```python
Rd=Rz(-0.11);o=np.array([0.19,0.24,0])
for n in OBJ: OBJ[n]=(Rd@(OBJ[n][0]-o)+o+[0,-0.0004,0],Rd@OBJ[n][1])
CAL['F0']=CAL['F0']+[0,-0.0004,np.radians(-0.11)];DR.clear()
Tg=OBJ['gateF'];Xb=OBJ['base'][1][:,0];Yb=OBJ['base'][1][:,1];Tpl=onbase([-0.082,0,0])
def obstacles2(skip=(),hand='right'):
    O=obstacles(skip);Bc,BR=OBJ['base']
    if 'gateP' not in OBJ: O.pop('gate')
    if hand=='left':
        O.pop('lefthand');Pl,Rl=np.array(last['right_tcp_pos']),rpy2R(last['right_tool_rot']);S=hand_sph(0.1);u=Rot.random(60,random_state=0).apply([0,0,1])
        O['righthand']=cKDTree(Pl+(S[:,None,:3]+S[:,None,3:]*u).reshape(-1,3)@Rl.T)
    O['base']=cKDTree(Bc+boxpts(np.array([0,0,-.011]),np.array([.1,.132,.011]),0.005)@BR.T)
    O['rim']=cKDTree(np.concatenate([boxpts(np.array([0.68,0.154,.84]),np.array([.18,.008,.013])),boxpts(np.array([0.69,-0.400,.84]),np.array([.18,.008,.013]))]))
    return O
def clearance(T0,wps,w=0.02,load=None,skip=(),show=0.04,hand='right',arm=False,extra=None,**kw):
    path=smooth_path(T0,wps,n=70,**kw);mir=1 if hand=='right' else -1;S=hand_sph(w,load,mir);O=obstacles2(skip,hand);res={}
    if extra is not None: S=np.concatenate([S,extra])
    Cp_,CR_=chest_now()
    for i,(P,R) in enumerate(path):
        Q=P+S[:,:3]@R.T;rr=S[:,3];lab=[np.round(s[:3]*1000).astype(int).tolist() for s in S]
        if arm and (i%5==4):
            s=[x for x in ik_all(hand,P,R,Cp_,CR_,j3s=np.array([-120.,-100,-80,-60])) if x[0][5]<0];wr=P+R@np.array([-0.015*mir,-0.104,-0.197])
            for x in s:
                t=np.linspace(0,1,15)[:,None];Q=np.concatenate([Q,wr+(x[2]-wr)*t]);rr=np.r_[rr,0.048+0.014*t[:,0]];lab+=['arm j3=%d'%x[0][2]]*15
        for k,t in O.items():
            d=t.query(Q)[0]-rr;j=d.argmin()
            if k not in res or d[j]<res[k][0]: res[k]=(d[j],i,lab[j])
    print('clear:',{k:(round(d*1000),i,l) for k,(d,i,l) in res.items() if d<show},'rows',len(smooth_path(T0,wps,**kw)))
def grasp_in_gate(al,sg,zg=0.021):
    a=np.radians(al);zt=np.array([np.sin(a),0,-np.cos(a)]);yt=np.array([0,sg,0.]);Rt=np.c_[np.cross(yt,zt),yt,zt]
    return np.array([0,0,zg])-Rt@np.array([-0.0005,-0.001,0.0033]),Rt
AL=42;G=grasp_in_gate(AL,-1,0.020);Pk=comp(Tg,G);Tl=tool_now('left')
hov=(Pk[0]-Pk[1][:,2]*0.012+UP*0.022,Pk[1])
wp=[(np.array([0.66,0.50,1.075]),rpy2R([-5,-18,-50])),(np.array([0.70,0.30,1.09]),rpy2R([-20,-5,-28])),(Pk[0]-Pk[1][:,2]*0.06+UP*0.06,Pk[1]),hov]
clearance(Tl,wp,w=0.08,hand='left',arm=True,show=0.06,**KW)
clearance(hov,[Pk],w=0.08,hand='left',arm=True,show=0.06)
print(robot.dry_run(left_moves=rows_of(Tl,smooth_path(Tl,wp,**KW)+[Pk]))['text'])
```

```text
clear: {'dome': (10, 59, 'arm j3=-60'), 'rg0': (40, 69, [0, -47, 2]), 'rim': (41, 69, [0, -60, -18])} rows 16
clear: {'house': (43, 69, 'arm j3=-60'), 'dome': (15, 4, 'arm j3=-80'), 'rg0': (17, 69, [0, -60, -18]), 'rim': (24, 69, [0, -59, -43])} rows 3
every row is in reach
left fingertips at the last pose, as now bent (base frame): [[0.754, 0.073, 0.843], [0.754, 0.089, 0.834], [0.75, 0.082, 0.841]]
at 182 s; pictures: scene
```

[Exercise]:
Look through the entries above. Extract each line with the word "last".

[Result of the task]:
        O.pop('lefthand');Pl,Rl=np.array(last['right_tcp_pos']),rpy2R(last['right_tool_rot']);S=hand_sph(0.1);u=Rot.random(60,random_state=0).apply([0,0,1])
left fingertips at the last pose, as now bent (base frame): [[0.754, 0.073, 0.843], [0.754, 0.089, 0.834], [0.75, 0.082, 0.841]]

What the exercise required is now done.